A few years later, in 1982, with his life coming unstitched, Gaye called on his old mentor to help him with a comeback, on what would be his final album, Midnight Love. Gaye couldn’t crack the recording of a song. He needed a sage. Nearly 30 years after moving to Cleveland and penning one of the most plaintive ballads of the century, Harvey Fuqua traveled to Belgium and assisted Marvin Gaye in the recording of “Sexual Healing.” He’s credited as a “production adviser” on the song. Gaye told David Ritz, “Harvey saved my life.” Gaye was shot and killed by his father less than two years later.

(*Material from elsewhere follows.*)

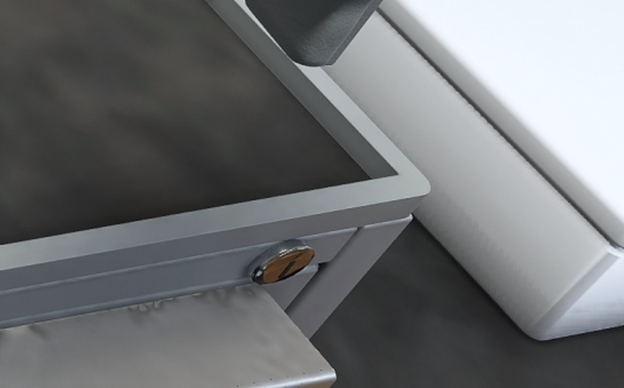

As Fuqua emerged as a majordomo of the soul music that would conquer America in the post-’50s rock ’n’ roll era, Alan Freed was struck by payola scandals. He bounced around New York in the early part of the 1960s, agreeing to all sorts of contracts dictating what he would and would not accept as a disc jockey. He became a pariah. Within two years, he left for Palm Springs. By 1965, he was diagnosed with cirrhosis brought on by excessive alcohol consumption. He died that year. He never got to hear “Ain’t No Mountain High Enough.”

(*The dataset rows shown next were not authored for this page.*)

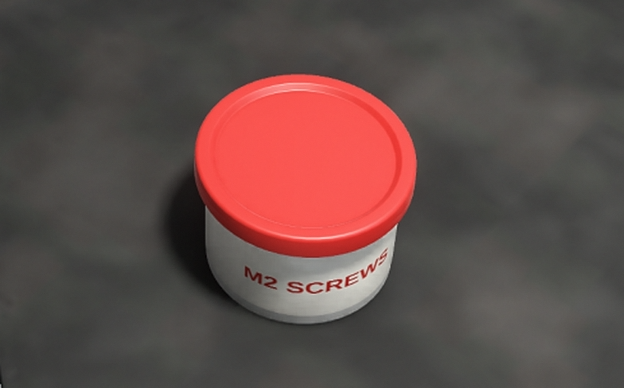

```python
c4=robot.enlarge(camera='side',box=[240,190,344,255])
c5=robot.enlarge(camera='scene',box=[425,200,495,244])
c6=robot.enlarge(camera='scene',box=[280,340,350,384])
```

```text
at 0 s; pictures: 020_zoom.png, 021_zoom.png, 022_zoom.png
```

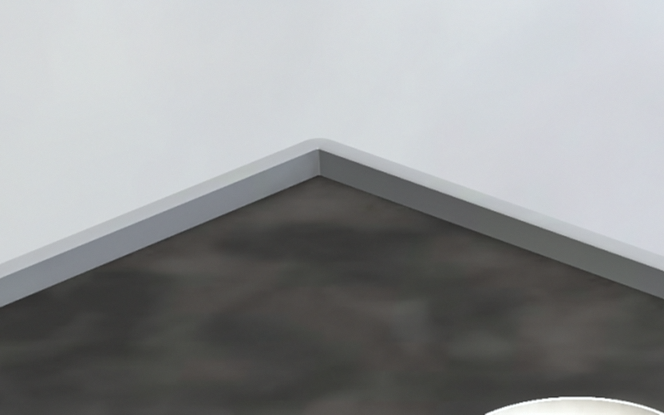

Fuqua lived until 2010, and performed with the Moonglows through the 1990s. In the interim, “Sincerely” was discovered by a generation that has been watching Goodfellas on cable for decades. It can be heard during the cookout at Paulie’s house (“For a guy who moved all day long, Paulie didn’t talk to six people”) and appears second on the soundtrack album, right after Tony Bennett’s “Rags to Riches.” (More movie connections: Fuqua’s nephew is the film director Antoine Fuqua, who made Training Day and the forthcoming Magnificent Seven remake.)

For those who know about Harvey Fuqua, he was an architect. For those who know about Freed, he was a hustler. Freed was inducted into the Rock and Roll Hall of Fame in Cleveland in 1986, the inaugural class. Fuqua and the Moonglows joined him in the Hall 14 years later.